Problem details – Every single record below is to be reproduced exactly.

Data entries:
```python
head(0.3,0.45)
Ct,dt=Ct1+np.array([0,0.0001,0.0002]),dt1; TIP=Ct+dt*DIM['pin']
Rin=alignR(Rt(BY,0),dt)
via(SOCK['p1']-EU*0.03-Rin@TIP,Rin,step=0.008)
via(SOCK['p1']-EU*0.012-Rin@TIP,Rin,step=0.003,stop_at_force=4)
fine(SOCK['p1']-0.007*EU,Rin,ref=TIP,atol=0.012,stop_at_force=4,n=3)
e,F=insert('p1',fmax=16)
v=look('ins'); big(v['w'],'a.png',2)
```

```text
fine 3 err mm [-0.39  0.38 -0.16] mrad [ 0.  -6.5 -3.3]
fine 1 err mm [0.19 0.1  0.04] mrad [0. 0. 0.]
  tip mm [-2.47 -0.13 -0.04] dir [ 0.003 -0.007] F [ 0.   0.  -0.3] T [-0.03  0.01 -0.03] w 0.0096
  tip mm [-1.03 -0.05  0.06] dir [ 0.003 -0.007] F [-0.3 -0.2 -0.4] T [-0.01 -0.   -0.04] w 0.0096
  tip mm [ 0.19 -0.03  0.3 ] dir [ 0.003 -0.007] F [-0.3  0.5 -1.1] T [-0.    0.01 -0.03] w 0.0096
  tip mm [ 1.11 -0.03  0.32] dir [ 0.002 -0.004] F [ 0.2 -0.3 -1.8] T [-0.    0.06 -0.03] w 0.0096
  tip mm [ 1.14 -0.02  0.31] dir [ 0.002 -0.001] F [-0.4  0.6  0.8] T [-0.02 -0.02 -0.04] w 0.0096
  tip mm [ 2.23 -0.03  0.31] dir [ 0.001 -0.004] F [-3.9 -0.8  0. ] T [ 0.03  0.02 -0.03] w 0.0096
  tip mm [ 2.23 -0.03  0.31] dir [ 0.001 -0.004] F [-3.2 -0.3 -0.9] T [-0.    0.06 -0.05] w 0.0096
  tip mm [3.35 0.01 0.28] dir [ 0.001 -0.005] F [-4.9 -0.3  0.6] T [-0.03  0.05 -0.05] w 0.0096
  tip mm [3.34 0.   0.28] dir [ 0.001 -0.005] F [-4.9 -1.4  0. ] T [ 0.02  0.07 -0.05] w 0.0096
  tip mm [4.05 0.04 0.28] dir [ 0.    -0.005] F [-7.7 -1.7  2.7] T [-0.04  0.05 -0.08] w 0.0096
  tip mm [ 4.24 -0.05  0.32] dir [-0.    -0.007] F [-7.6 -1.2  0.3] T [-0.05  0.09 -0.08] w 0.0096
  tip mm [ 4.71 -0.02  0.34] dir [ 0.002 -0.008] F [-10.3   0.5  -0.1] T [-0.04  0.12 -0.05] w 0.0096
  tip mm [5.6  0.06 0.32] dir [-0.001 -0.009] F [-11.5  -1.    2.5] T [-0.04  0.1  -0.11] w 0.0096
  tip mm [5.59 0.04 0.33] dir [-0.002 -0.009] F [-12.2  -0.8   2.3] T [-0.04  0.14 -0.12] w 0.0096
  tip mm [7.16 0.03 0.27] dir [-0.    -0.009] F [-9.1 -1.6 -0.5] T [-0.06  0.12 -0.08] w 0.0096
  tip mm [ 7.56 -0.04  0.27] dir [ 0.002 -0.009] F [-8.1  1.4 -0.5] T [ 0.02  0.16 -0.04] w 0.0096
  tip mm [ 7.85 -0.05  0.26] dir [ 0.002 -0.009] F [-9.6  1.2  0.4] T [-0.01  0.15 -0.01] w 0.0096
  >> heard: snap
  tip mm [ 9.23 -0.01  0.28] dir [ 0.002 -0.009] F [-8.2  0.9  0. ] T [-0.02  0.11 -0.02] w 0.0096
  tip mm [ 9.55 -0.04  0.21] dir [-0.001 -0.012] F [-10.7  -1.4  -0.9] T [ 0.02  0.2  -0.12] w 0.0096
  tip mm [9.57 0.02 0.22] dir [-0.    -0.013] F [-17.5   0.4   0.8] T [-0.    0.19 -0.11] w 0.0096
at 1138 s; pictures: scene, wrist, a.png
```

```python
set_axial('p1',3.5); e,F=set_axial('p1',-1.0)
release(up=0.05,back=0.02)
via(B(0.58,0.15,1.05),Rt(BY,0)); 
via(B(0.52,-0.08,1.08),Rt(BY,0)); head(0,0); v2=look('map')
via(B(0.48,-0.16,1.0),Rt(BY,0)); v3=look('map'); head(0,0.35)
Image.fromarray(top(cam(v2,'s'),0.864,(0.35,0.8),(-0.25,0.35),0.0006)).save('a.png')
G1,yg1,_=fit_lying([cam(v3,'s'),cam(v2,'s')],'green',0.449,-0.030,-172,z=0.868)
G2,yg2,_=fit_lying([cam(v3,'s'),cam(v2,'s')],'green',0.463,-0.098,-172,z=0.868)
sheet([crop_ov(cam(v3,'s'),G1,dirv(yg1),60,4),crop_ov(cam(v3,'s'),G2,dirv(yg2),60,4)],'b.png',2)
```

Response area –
```python
head(0.3,0.45)
Ct,dt=Ct1+np.array([0,0.0001,0.0002]),dt1; TIP=Ct+dt*DIM['pin']
Rin=alignR(Rt(BY,0),dt)
via(SOCK['p1']-EU*0.03-Rin@TIP,Rin,step=0.008)
via(SOCK['p1']-EU*0.012-Rin@TIP,Rin,step=0.003,stop_at_force=4)
fine(SOCK['p1']-0.007*EU,Rin,ref=TIP,atol=0.012,stop_at_force=4,n=3)
e,F=insert('p1',fmax=16)
v=look('ins'); big(v['w'],'a.png',2)
```

```text
fine 3 err mm [-0.39  0.38 -0.16] mrad [ 0.  -6.5 -3.3]
fine 1 err mm [0.19 0.1  0.04] mrad [0. 0. 0.]
  tip mm [-2.47 -0.13 -0.04] dir [ 0.003 -0.007] F [ 0.   0.  -0.3] T [-0.03  0.01 -0.03] w 0.0096
  tip mm [-1.03 -0.05  0.06] dir [ 0.003 -0.007] F [-0.3 -0.2 -0.4] T [-0.01 -0.   -0.04] w 0.0096
  tip mm [ 0.19 -0.03  0.3 ] dir [ 0.003 -0.007] F [-0.3  0.5 -1.1] T [-0.    0.01 -0.03] w 0.0096
  tip mm [ 1.11 -0.03  0.32] dir [ 0.002 -0.004] F [ 0.2 -0.3 -1.8] T [-0.    0.06 -0.03] w 0.0096
  tip mm [ 1.14 -0.02  0.31] dir [ 0.002 -0.001] F [-0.4  0.6  0.8] T [-0.02 -0.02 -0.04] w 0.0096
  tip mm [ 2.23 -0.03  0.31] dir [ 0.001 -0.004] F [-3.9 -0.8  0. ] T [ 0.03  0.02 -0.03] w 0.0096
  tip mm [ 2.23 -0.03  0.31] dir [ 0.001 -0.004] F [-3.2 -0.3 -0.9] T [-0.    0.06 -0.05] w 0.0096
  tip mm [3.35 0.01 0.28] dir [ 0.001 -0.005] F [-4.9 -0.3  0.6] T [-0.03  0.05 -0.05] w 0.0096
  tip mm [3.34 0.   0.28] dir [ 0.001 -0.005] F [-4.9 -1.4  0. ] T [ 0.02  0.07 -0.05] w 0.0096
  tip mm [4.05 0.04 0.28] dir [ 0.    -0.005] F [-7.7 -1.7  2.7] T [-0.04  0.05 -0.08] w 0.0096
  tip mm [ 4.24 -0.05  0.32] dir [-0.    -0.007] F [-7.6 -1.2  0.3] T [-0.05  0.09 -0.08] w 0.0096
  tip mm [ 4.71 -0.02  0.34] dir [ 0.002 -0.008] F [-10.3   0.5  -0.1] T [-0.04  0.12 -0.05] w 0.0096
  tip mm [5.6  0.06 0.32] dir [-0.001 -0.009] F [-11.5  -1.    2.5] T [-0.04  0.1  -0.11] w 0.0096
  tip mm [5.59 0.04 0.33] dir [-0.002 -0.009] F [-12.2  -0.8   2.3] T [-0.04  0.14 -0.12] w 0.0096
  tip mm [7.16 0.03 0.27] dir [-0.    -0.009] F [-9.1 -1.6 -0.5] T [-0.06  0.12 -0.08] w 0.0096
  tip mm [ 7.56 -0.04  0.27] dir [ 0.002 -0.009] F [-8.1  1.4 -0.5] T [ 0.02  0.16 -0.04] w 0.0096
  tip mm [ 7.85 -0.05  0.26] dir [ 0.002 -0.009] F [-9.6  1.2  0.4] T [-0.01  0.15 -0.01] w 0.0096
  >> heard: snap
  tip mm [ 9.23 -0.01  0.28] dir [ 0.002 -0.009] F [-8.2  0.9  0. ] T [-0.02  0.11 -0.02] w 0.0096
  tip mm [ 9.55 -0.04  0.21] dir [-0.001 -0.012] F [-10.7  -1.4  -0.9] T [ 0.02  0.2  -0.12] w 0.0096
  tip mm [9.57 0.02 0.22] dir [-0.    -0.013] F [-17.5   0.4   0.8] T [-0.    0.19 -0.11] w 0.0096
at 1138 s; pictures: scene, wrist, a.png
```

```python
set_axial('p1',3.5); e,F=set_axial('p1',-1.0)
release(up=0.05,back=0.02)
via(B(0.58,0.15,1.05),Rt(BY,0)); 
via(B(0.52,-0.08,1.08),Rt(BY,0)); head(0,0); v2=look('map')
via(B(0.48,-0.16,1.0),Rt(BY,0)); v3=look('map'); head(0,0.35)
Image.fromarray(top(cam(v2,'s'),0.864,(0.35,0.8),(-0.25,0.35),0.0006)).save('a.png')
G1,yg1,_=fit_lying([cam(v3,'s'),cam(v2,'s')],'green',0.449,-0.030,-172,z=0.868)
G2,yg2,_=fit_lying([cam(v3,'s'),cam(v2,'s')],'green',0.463,-0.098,-172,z=0.868)
sheet([crop_ov(cam(v3,'s'),G1,dirv(yg1),60,4),crop_ov(cam(v3,'s'),G2,dirv(yg2),60,4)],'b.png',2)
```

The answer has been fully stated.